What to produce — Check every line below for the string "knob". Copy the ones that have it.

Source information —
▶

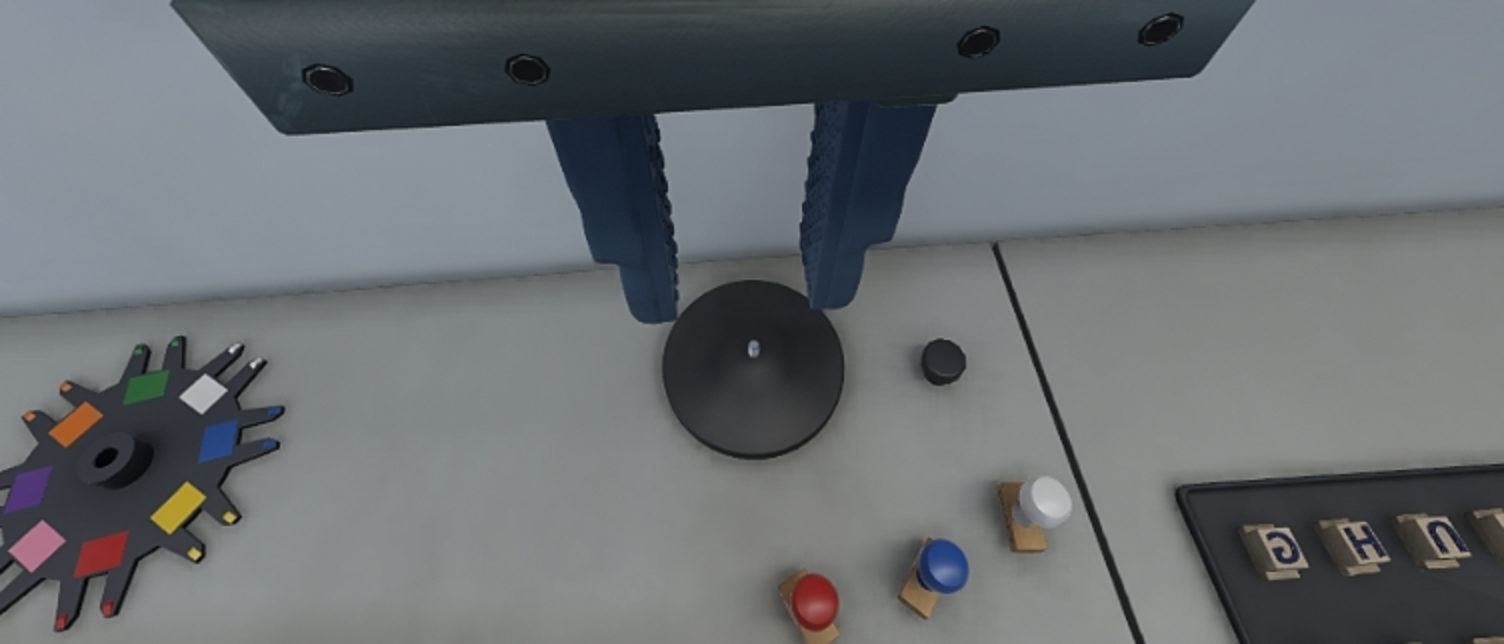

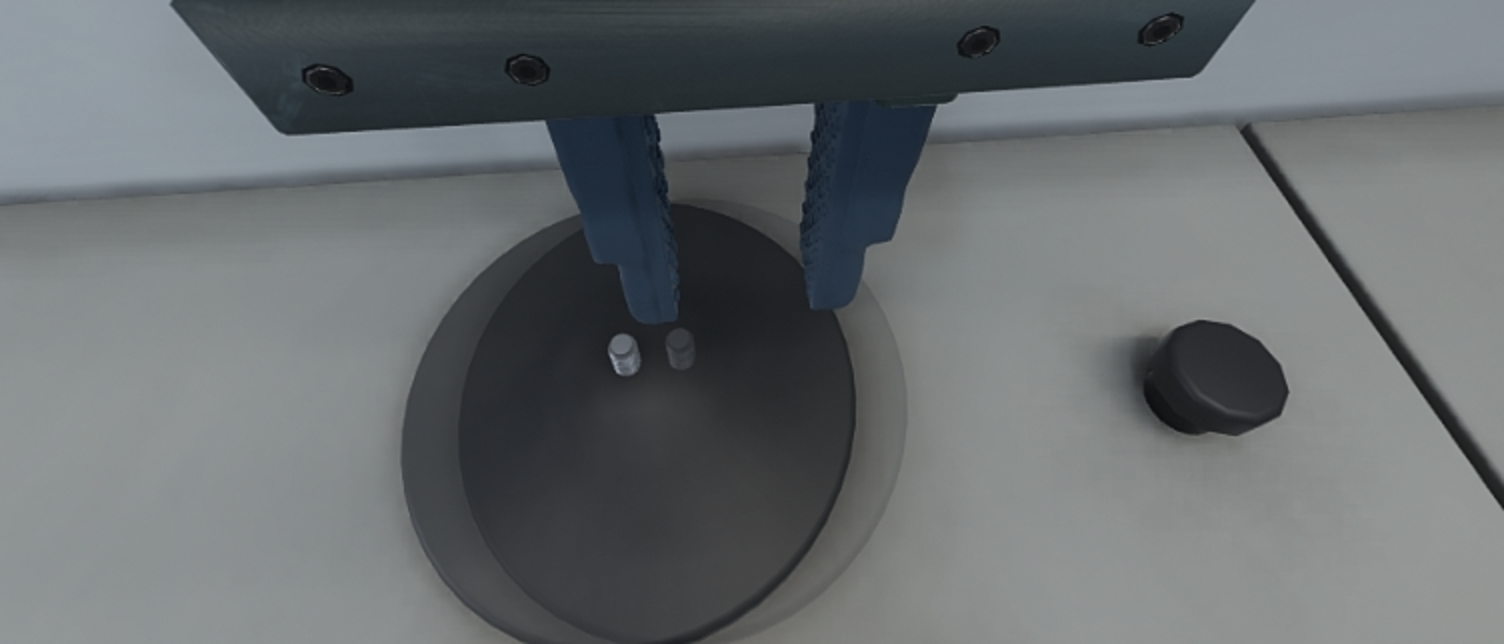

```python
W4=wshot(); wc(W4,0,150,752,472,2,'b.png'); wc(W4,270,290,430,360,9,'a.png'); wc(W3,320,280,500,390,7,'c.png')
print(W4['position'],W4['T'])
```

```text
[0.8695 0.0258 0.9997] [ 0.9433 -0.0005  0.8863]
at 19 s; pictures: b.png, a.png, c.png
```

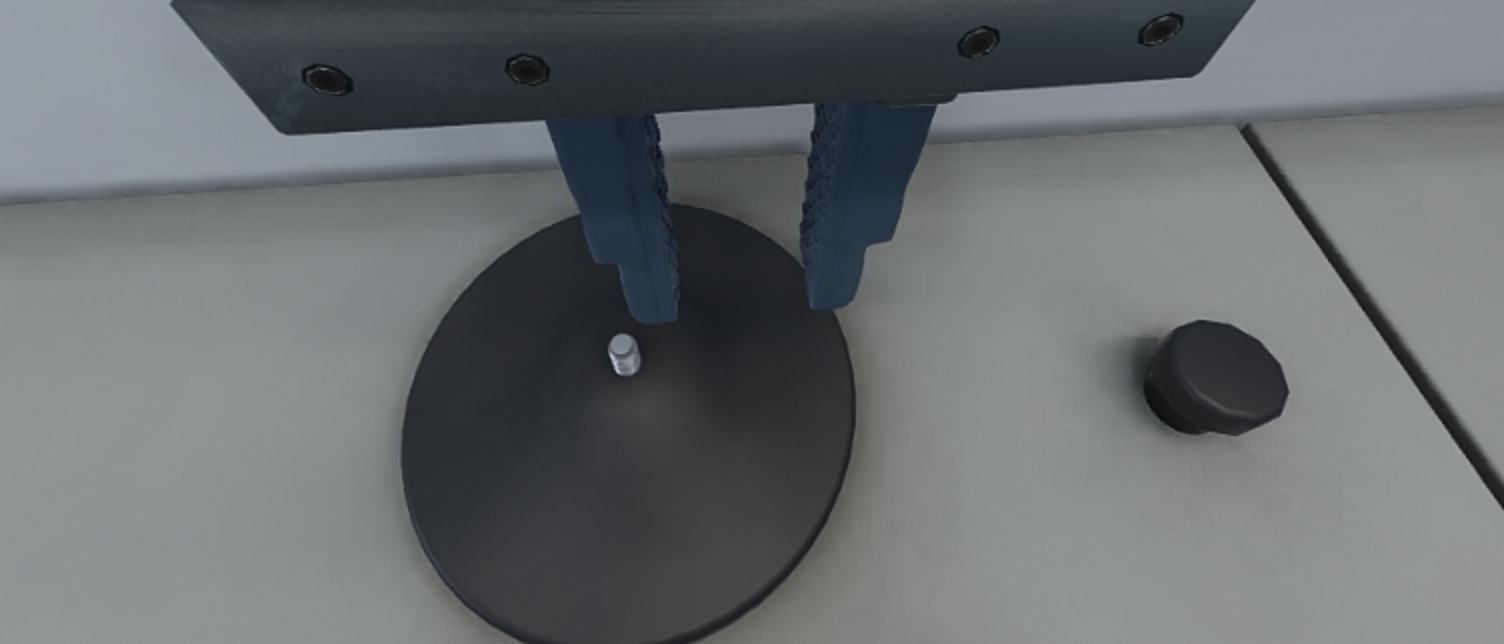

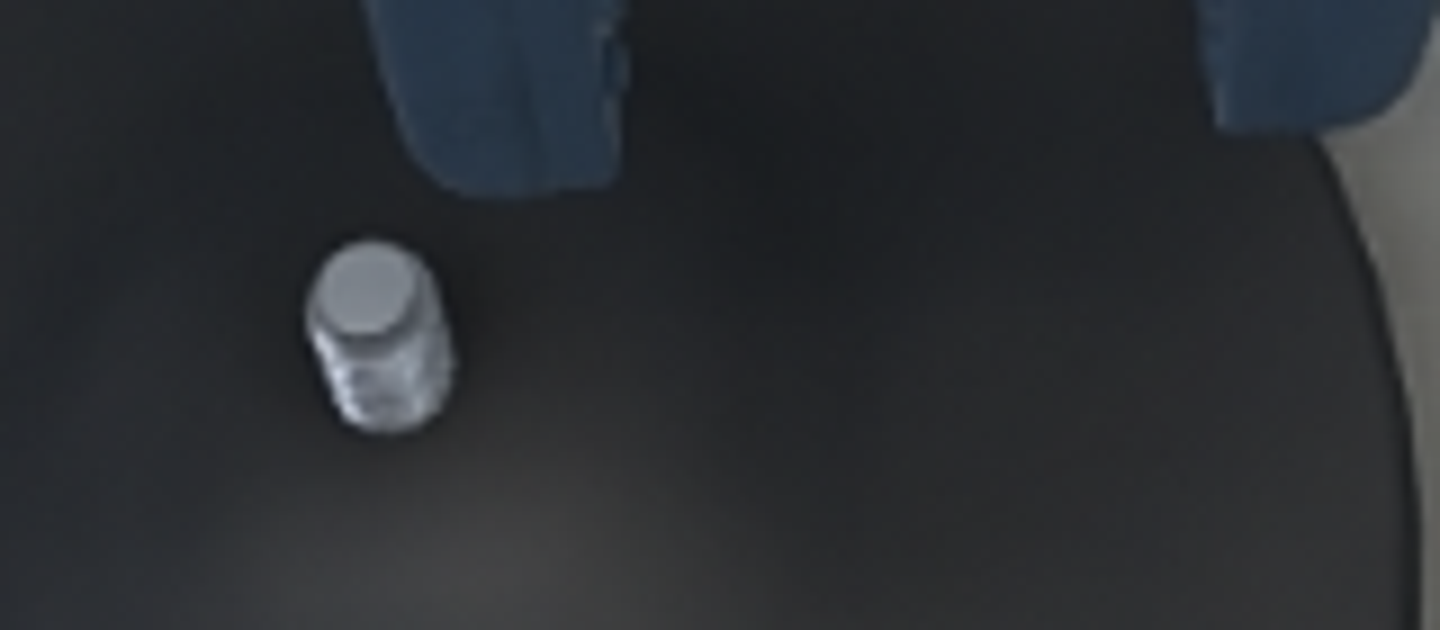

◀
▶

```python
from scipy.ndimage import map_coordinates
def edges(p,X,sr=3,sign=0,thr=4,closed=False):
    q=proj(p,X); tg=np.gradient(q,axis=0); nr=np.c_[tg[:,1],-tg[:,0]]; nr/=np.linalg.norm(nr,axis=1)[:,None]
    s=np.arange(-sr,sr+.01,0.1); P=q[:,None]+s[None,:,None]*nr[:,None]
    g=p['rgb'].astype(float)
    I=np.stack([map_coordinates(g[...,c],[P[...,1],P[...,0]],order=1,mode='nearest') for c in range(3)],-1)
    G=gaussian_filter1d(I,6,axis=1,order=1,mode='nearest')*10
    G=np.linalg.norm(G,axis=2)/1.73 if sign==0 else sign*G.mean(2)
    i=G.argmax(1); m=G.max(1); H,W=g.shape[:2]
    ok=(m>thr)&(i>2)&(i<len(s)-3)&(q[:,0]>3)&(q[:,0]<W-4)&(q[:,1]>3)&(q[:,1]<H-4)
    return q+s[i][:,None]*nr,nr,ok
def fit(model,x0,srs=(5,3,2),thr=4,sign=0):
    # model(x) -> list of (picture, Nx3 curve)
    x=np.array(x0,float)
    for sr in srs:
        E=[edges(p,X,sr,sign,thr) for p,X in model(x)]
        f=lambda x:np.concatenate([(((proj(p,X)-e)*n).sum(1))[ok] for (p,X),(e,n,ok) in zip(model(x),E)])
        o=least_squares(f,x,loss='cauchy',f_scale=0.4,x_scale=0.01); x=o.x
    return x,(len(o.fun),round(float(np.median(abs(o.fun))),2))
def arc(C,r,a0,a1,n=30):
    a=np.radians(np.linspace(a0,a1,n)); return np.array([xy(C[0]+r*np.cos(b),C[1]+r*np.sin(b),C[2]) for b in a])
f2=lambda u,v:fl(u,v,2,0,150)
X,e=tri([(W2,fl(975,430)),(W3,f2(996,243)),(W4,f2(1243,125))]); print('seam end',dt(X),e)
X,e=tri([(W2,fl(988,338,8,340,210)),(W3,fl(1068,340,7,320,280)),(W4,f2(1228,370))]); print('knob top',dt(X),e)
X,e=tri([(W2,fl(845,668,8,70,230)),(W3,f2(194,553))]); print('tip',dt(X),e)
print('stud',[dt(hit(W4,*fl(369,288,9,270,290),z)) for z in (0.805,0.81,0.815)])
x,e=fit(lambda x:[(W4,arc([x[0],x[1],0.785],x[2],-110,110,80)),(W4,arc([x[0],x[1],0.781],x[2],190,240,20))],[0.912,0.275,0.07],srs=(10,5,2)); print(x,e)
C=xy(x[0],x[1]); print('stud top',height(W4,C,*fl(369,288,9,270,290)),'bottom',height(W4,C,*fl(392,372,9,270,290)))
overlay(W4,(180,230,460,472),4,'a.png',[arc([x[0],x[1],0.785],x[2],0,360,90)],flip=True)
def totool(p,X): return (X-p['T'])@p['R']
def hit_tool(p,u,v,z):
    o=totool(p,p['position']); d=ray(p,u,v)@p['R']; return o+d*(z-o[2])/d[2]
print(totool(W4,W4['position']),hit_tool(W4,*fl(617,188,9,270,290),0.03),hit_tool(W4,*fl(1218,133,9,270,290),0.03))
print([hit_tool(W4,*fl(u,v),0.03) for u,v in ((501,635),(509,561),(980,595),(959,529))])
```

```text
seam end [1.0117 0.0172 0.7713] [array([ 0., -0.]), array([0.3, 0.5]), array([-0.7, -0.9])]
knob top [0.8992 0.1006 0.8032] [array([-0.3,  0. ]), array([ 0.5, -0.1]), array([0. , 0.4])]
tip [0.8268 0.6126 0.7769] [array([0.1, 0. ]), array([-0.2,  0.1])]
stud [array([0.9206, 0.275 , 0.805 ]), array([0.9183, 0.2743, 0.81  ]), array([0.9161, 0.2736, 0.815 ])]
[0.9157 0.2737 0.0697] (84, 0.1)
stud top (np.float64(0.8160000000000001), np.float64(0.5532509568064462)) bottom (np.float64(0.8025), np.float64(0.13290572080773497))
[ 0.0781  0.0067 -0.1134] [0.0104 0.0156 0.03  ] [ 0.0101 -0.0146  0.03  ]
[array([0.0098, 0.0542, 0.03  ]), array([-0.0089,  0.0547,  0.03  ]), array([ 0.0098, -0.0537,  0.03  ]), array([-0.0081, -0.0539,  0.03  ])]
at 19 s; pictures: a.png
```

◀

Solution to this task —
X,e=tri([(W2,fl(988,338,8,340,210)),(W3,fl(1068,340,7,320,280)),(W4,f2(1228,370))]); print('knob top',dt(X),e)
knob top [0.8992 0.1006 0.8032] [array([-0.3,  0. ]), array([ 0.5, -0.1]), array([0. , 0.4])]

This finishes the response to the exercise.